Имя Ломоносова в том реестре стояло далеко от начала, даже позади Таугерта, который вообще в науке ничего не сделал, несмотря на приличный срок своего пребывания в академии. То давало иным незаслуженное возвышение, Ломоносову же удар по самолюбию и престижу. А в государстве, где табель о рангах[142]
действует и каждому свой шесток указан, это уже не только престиж, это прямой урон и правам и делу.Мина была подложена, и она взорвалась с немалым треском, хотя и не поразила тех, кого бы так желал извести Шумахер. В тот ноябрьский день в собрании профессоров обсуждалось что-то незначительное, споров вызвать не могло, и потому согласительный протокол был составлен быстро. Протоколист дал бумагу на подпись одному, другому, все подписывали без возражений. Когда же протокол дошёл до Ломоносова, тот сначала взглянул равнодушно, потом брови его поднялись, рука с гусиным пером, уже готовая поставить подпись, застыла в воздухе, и он издал возглас изумления.

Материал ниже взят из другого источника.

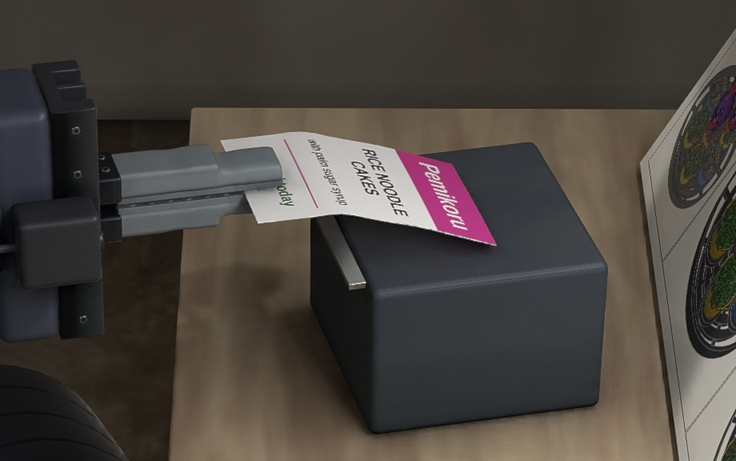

— Это что такое? Ты пошто мою подпись едва ли не в конец поставил? — и вопросительно упёрся взглядом в архивариуса Стефангена.
— Согласно новому регламенту, утверждённому правителем Канцелярии, — изогнувшись, ответил тот. — Могу показать.
Это было уколом, мелким, но публичным. Снести его — дать коготку увязнуть в Шумахеровой трясине. А там и всей птичке пропасть. И потому Ломоносов въярился. С необыкновенной горячностью схватил поданный лист, имя своё снизу вычернил, дописал его с самого верху и поставил размашистую подпись.
— На! — гаркнул он архивариусу Стефангену прямо в лицо и с размаху швырнул лист на стол, прихлопнув его ладонью. — Вот так будешь впредь меня писать, и никак иначе!
Стефанген, струхнув, опять что-то пискнул про новый регламент. Тогда Ломоносов снова схватил протокол и, брызгая чернилами с пера, приписал свои резоны, для чего он так сделал: «Я природный русский и заслуги имею перед науками и державой не меньшие, ежели не большие прочих!» Поставил жирный восклицательный знак, швырнул лист протокола Стефангену и вышел прочь.
Конечно, потом была жалоба президенту Разумовскому от негодующих профессоров-академиков, поддержанная Шумахером. На то и расчёт был. Они представляли свои мнения о новых несогласиях, коими вся академия в беспорядочное состояние приведена быть может. А прекословия и раздоры объясняли характером, который некоторым академикам сверх профессорского достоинства дан. И под теми «некоторыми» без обиняков подразумевался Ломоносов. Потому у президента испрашивалось официальное распоряжение, чтобы «профессоры, характер имеющие, должность свою исправляли по академическому регламенту».